Eventually I found the theatre. And along the way I noticed that I had a text saying that my luggage that once was lost has now been found (hallelujah!) And would be found in my hotel soon. The text was time-stamped at 5:55PM on Dec 27. Wait. That's not right! It can't be that late. Can it? Must be that confused phone again...

Gradually it dawned on me that, yes, it was 12 hours later than I thought it was. Either I had been abducted by aliens and had missing time or my body had sopped up some of that 32 hours of sensory deprivation time I had expended in the skies over the northern hemisphere over the past few days.

I finished my exploring of time and St. Petersburg and managed to find my way back to the Grand Hotel Europe. I had a vodka or four in the bar and went to bed. That, at least, I could find.

Today (I think it's today) I woke up in time for breakfast. Well, the front desk called to let me know my luggage was there so that woke me up. Same thing. I got an amazing European breakfast and a change of clothing and asked the maid to come a little later so I could take a shower after eating.

I went out exploring again, reploring? And got lost several times. Sometimes in the same places as yesterday! The good thing about getting relost is you just have to remember what you did the last time to get unlost. Sometimes it even worked. Although I quite frequently got lost again somewhere else. The street I was on tended to restreet itself in an entirely unstreetworthy direction and send me toward some other perplexing destination of its own design. I got lost so often it became my ground state of being.

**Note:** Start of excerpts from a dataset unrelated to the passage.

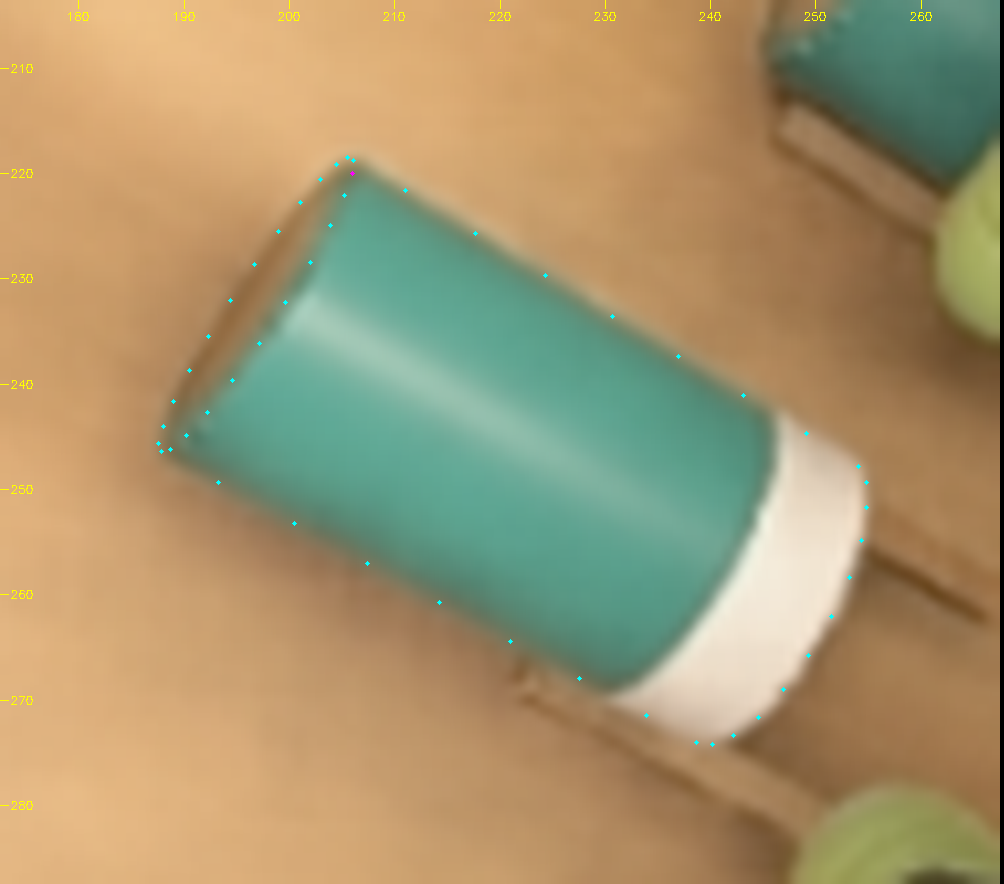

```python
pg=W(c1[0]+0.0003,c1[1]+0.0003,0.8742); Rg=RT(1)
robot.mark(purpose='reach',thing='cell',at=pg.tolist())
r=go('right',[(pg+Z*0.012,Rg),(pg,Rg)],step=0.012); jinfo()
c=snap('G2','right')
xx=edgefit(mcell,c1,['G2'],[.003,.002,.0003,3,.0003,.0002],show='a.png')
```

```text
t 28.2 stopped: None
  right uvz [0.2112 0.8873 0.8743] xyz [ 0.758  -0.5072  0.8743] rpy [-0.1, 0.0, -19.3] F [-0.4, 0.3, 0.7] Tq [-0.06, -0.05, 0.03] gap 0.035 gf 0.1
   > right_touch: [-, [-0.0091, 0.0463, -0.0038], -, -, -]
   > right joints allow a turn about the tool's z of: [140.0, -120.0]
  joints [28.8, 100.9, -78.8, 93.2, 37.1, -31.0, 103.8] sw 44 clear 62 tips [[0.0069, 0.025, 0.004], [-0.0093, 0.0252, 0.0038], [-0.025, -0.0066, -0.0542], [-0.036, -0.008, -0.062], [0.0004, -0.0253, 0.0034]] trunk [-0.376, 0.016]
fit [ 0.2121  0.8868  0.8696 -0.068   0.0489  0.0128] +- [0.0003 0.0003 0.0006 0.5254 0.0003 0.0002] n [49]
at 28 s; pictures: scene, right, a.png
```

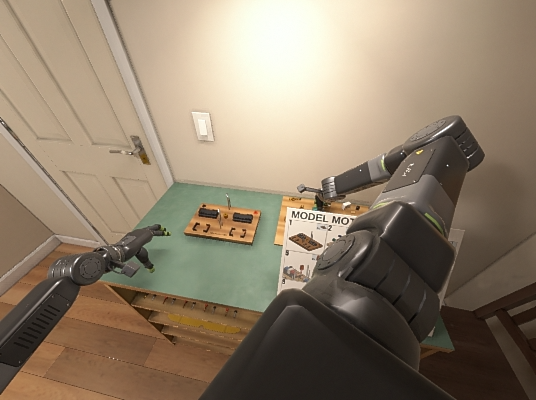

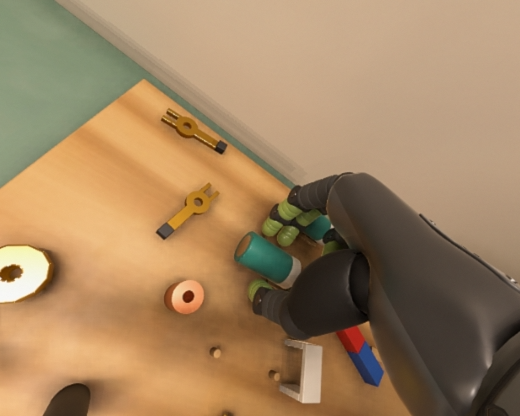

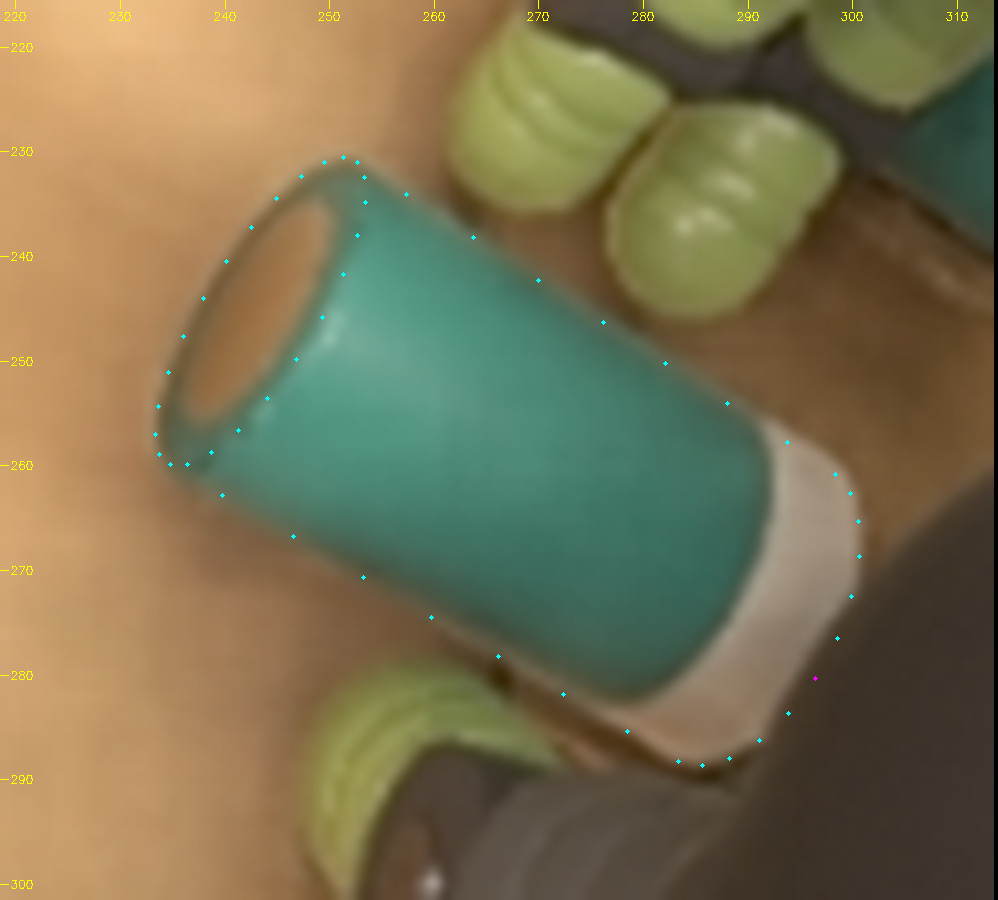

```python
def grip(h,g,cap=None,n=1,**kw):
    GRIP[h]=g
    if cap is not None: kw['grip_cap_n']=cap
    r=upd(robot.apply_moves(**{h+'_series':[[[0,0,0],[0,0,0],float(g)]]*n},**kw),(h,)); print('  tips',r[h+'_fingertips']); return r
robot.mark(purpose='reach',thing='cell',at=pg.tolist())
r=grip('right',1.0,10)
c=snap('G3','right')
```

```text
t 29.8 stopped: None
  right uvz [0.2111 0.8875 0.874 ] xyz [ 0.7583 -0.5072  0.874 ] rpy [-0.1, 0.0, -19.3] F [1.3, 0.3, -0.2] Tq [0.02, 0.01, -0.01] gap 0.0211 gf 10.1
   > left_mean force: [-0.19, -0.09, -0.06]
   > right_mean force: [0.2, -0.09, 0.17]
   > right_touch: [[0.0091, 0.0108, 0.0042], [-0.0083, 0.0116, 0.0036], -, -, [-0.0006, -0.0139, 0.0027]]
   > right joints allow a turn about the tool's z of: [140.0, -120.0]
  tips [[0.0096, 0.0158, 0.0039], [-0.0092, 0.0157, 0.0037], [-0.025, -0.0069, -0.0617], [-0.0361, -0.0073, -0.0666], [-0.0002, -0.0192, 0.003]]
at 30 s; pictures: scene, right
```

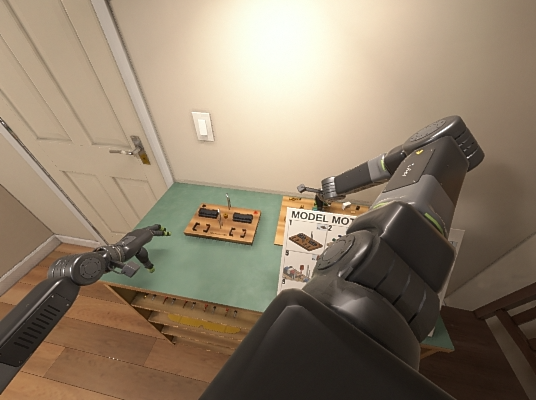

I saw landmarks. I found the Stroganoff palace, which was just a place on the map yesterday. Just one more palace on the pile. I came upon some places from the other side. Wait. Wasn't I here yesterday? Yes! I came down that street! By that monument! I had lunch there! Well I thought at the time it was lunch. I had been looking for breakfast. Maybe I had dinner. It was good, anyway.

I just passed a minimarket! It's always fun to sound out words like that from the Cyrillic. ME-NE-MAR-Oh. Minimarket. They have those here, too? I suppose. They have all sorts of things that civilized people have.

It's 2:30 at the Khazak restaurant and they just gave me my check for the coffee and the pastry. Guess it's time to go.

Four hours till I need to pick up my tickets at the Mariinsky Palace. What will I do until then?  I wonder if there's a library around here? Hey, Google! Nah! He's pretty much useless without his gods in the sky. Better just keep walking.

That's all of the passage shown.